OBAMA CAMPAIGN:  Hey, I have a great idea.  Let’s use the expression “lipstick on a pig” in a stump speech.  That will get a laugh!

THE LITTLE VOICE OF REASON:  This might not be such a good idea.  We’re already losing the female vote like mad–this could really be offensive to women and anyone who cares about women’s issues.  This really sounds like a bad idea.

OBAMA:  Let’s do it!

__________

OBAMA CAMPAIGN:  Hey, let’s make an ad that makes fun of old people!  John McCain is SOOOO old!  (How old is he)?  He’s so old he can’t operate a computer!  That will get a great laugh!
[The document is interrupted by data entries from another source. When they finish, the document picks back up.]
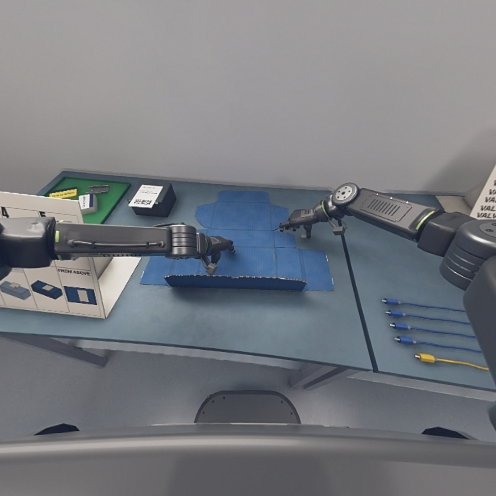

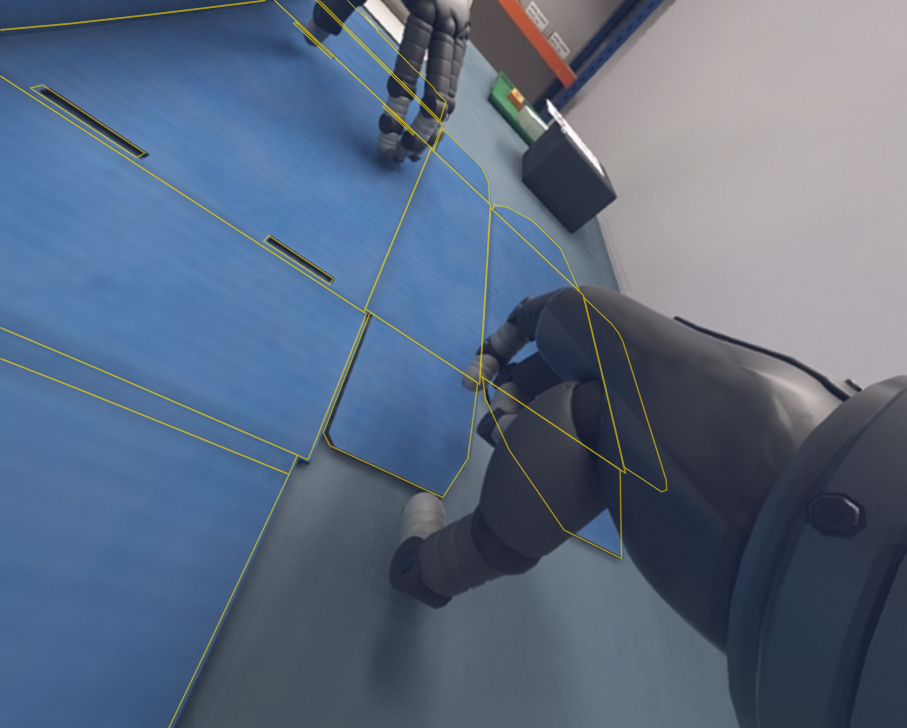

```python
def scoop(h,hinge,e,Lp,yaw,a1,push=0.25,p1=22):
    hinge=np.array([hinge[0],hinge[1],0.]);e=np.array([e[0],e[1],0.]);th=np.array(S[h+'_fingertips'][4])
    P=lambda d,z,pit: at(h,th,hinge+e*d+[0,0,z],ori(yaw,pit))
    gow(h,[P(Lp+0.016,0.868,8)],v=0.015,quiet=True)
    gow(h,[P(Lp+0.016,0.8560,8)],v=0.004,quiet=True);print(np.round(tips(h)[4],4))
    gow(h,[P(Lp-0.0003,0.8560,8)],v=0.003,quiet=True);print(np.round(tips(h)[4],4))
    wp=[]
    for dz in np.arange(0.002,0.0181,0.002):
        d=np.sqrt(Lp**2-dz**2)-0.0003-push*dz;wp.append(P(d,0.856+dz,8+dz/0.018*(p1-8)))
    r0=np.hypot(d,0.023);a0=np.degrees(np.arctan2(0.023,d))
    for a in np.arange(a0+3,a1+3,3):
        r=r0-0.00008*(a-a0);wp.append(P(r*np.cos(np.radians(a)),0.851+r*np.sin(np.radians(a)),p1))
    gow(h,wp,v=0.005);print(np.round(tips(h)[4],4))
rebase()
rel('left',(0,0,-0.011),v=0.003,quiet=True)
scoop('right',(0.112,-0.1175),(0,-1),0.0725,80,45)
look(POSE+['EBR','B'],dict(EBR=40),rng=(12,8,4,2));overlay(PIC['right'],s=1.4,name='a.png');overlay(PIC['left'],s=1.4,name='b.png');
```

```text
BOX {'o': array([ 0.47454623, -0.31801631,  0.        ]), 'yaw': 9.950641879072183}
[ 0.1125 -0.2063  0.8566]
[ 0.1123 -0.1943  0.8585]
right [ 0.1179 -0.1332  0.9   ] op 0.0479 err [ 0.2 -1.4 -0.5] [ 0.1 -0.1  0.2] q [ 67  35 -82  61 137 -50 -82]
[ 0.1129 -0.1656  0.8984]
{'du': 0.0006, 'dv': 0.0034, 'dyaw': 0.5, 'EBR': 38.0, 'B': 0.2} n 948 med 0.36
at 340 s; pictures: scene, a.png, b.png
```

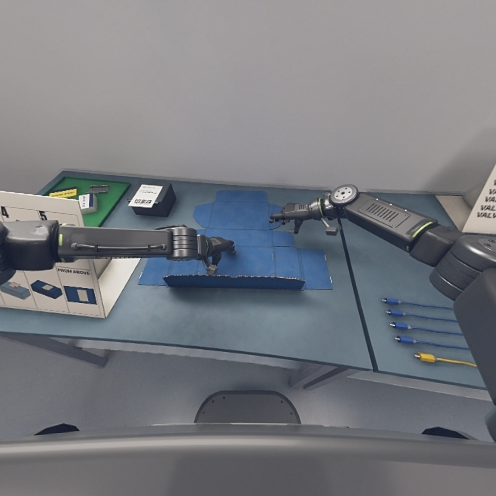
THE LITTLE VOICE OF REASON:  Geez, that lipstick on a pig thing didn’t go over too well.  Should we really be offending older Americans now, and people with disabilities who have trouble working a computer?  This sounds like a really, REALLY bad idea.

OBAMA:  Let’s do it!

__________

 

The thing to remember about John McCain and computers is, unlike most of us, he has difficulty making his arms and hands work right.  He’d never allow anyone to call him “handicapped”, but the reality is that years of torture left him physically unable to perform certain tasks the rest of us take for granted.

In his thirties, Barack Obama was stirring up trouble working for the Chicago political machine.  In John McCain’s thirties he was having his arms tied behind him and his full body weight lifted up by his WRISTS.  Barack Obama was registering voters three or four times and adding dead people to the voter rolls.  John McCain was undergoing physical agony in defense of his country.

You suck, Barack Obama.  You suck, and you’re an ass.  Grow up, and go away.  Real Americans DESPISE YOU…and you’re just continuing to prove them Wright…er, right.